随着量子计算技术的持续进步,后量子密码迁移正在从学术讨论转变为产业界必须面对的现实课题。美国国家标准与技术研究院(NIST)于2024年正式发布了首批后量子密码标准,标志着这一领域从理论研究进入工程落地阶段。
对于数字科学领域的研究者和从业者而言,后量子密码迁移的影响远超密码学本身。在人工智能方向,联邦学习和安全多方计算等隐私保护技术的底层加密协议面临升级需求。当前广泛使用的RSA和椭圆曲线加密算法在大规模量子计算机面前将不再安全,这意味着所有依赖这些算法的AI安全基础设施都需要迁移到抗量子攻击的新标准上。
在数据科学方向,后量子迁移对数据全生命周期的安全保护提出了新要求。所谓"先存储后解密"的攻击模式意味着,即使当前加密的数据在短期内是安全的,但如果使用了非抗量子算法加密,这些数据在未来可能被量子计算机解密。对于金融、医疗和政务等存储大量敏感数据的行业,这一风险不容忽视。
网络安全领域首当其冲。从TLS协议到数字签名,从身份认证到密钥管理,整个互联网安全基础设施的底层密码原语都面临更替。这不是一个可以"一键升级"的过程,而是一场涉及协议设计、软件开发、硬件适配和合规标准更新的系统性工程。
ADSPR专家顾问委员会高级研究员陈毅恒指出,后量子密码迁移的核心挑战不在于密码算法本身——NIST标准化的算法已经过充分的安全性论证——而在于迁移过程的复杂性和漫长性。许多组织的IT系统中存在大量"密码债务",即硬编码的加密参数、未经记录的密码使用点和不兼容的遗留系统。全面的密码资产盘点和分阶段迁移策略是成功转型的关键。
ADSPR数智研究院近期收到的成果评审中,与后量子密码相关的提交量呈显著上升趋势。协会鼓励更多研究者关注这一方向,特别是在密码迁移工具开发、混合加密方案设计和行业迁移指南编制等实践导向的研究领域。
With the continued advancement of quantum computing technology, post-quantum cryptography migration is moving from academic discussion to a practical issue that industry must face. The U.S. National Institute of Standards and Technology (NIST) officially released the first batch of post-quantum cryptography standards in 2024, marking the field's transition from theoretical research to engineering implementation.

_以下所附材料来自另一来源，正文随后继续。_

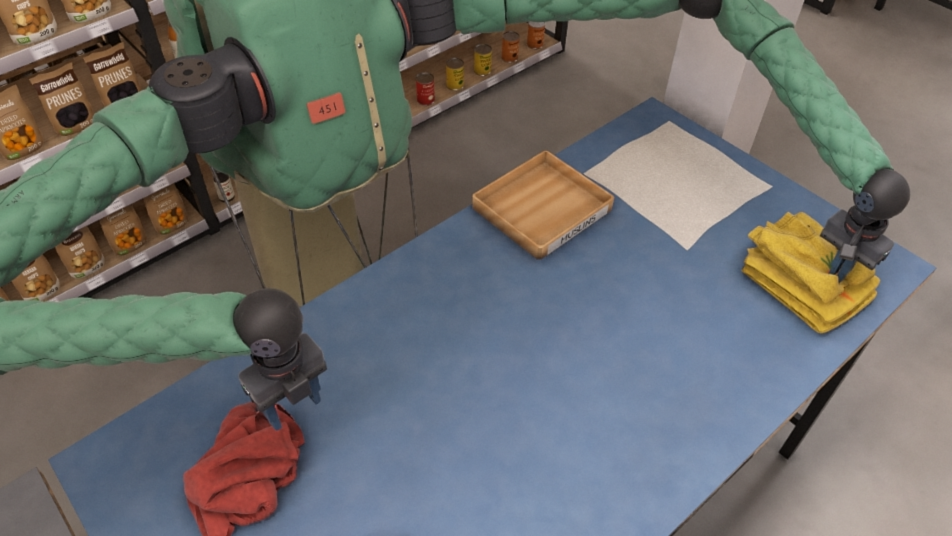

For researchers and practitioners in digital science, the impact of post-quantum cryptography migration extends far beyond cryptography itself. In artificial intelligence, the underlying encryption protocols of privacy-preserving technologies such as federated learning and secure multiparty computation face upgrade requirements. The currently widely used RSA and elliptic-curve encryption algorithms will no longer be secure in the face of large-scale quantum computers, which means that all AI security infrastructures relying on these algorithms will need to migrate to new standards resistant to quantum attacks.
In data science, post-quantum migration imposes new requirements for security protection throughout the full data life cycle. The so-called "store now, decrypt later" attack model means that even if currently encrypted data is safe in the short term, if it is encrypted with non-quantum-resistant algorithms, the data may be decrypted by quantum computers in the future. For industries such as finance, healthcare, and government affairs that store large amounts of sensitive data, this risk cannot be ignored.
The cybersecurity field is the first to bear the impact. From TLS protocols to digital signatures, and from identity authentication to key management, the underlying cryptographic primitives of the entire Internet security infrastructure face replacement. This is not a process that can be completed with a "one-click upgrade", but a systematic engineering effort involving protocol design, software development, hardware adaptation, and updates to compliance standards.
Chen Yiheng, Senior Researcher of the ADSPR Expert Advisory Committee, pointed out that the core challenge of post-quantum cryptography migration does not lie in the cryptographic algorithms themselves, since the algorithms standardized by NIST have undergone sufficient security validation. Rather, the challenge lies in the complexity and length of the migration process. Many organizations have a large amount of "cryptographic debt" in their IT systems, including hard-coded encryption parameters, undocumented points of cryptographic use, and incompatible legacy systems. A comprehensive inventory of cryptographic assets and a phased migration strategy are the keys to successful transformation.
Among the achievement reviews recently received by the ADSPR Digital Science Research Institute, submissions related to post-quantum cryptography have shown a significant upward trend. The Association encourages more researchers to focus on this direction, especially practice-oriented research areas such as the development of cryptographic migration tools, the design of hybrid encryption schemes, and the preparation of industry migration guidelines.